Das Bundesamt für Flüchtlinge und Migration in Nürnberg bestätigt das auf Anfrage von hr-iNFO. Vor allem für sogenannten Dublin-Überstellungen hat die Behörde das Personal aufgestockt. Dublin-Überstellung heißt: Ein Flüchtling wird in das europäische Land gebracht, in dem er zuerst registriert wurde. Dort soll er sein Asylverfahren abwickeln. In den meisten Fällen ist das Italien, erklärt das Hessische Innenministerium. Und die vielen Dublin-Überstellungen lassen die Abschiebezahlen in Hessen seit einigen Monaten wieder steigen: So sind allein in den ersten vier Monaten dieses Jahres rund 600 Ausländer aus Hessen abgeschoben worden, das sind 50 Prozent mehr als im gleichen Zeitraum des vergangenen Jahres.

Keine Hoffnung in Italien

Auch in der Darmstädter Unterkunft müssen viele, wenn nicht die meisten Bewohner mit einer Dublin-Überstellung rechnen, in der Regel nach Italien.
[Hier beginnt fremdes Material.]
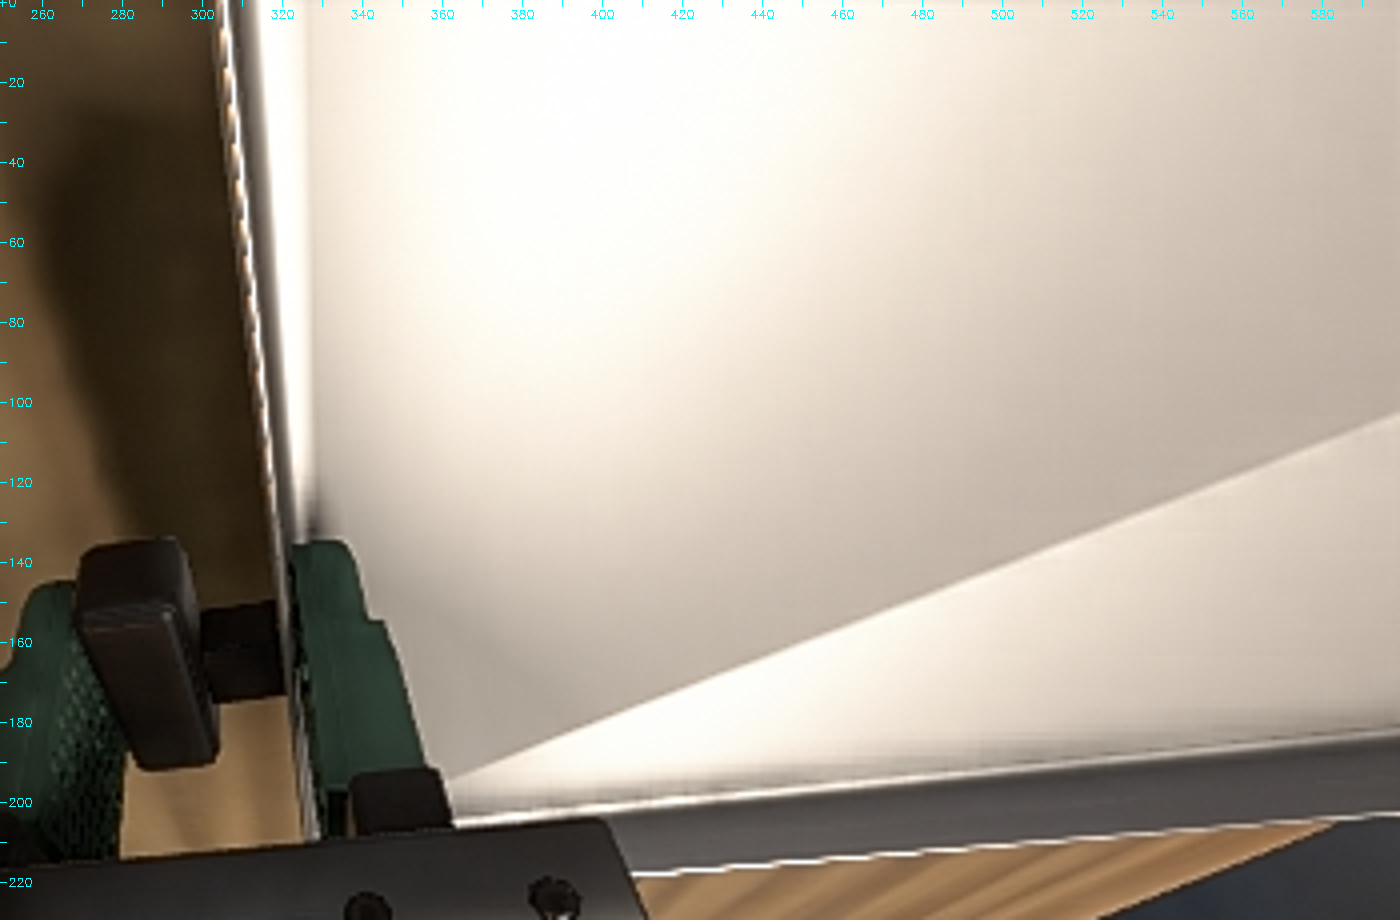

Auch ein Familienvater aus Nigeria: "Das Dublin-System verstehe ich schon. Aber Italien, ganz ehrlich … Ich musste dort auf der Straße schlafen, mit meiner Familie, mit meinem Baby, in der Kälte. Da kamen Leute, die haben "Hey, du Affe!" gerufen. Da gab’s Rassismus, da gab’s Schikanen."

Ein anderer Flüchtling aus Nigeria, dem seine Überstellung nach Italien schon schriftlich angekündigt wurde, gibt offen zu: Er versteckt sich, wenn die Polizei kommt: "Ich schlafe in einem anderen Raum, zum Beispiel da, wo die Leute aus Gambia schlafen. Denn wenn die Polizei mich abholen will, sucht sie zuerst bei den Nigerianern."

Oder er schlafe außerhalb der Unterkunft. Denn Hoffnung, dass sein Asylantrag in Italien anerkannt werden könnte, hat er nicht. Der auch der neue italienische Innenminister will nach eingener Aussage vor allem eins: mehr abschieben.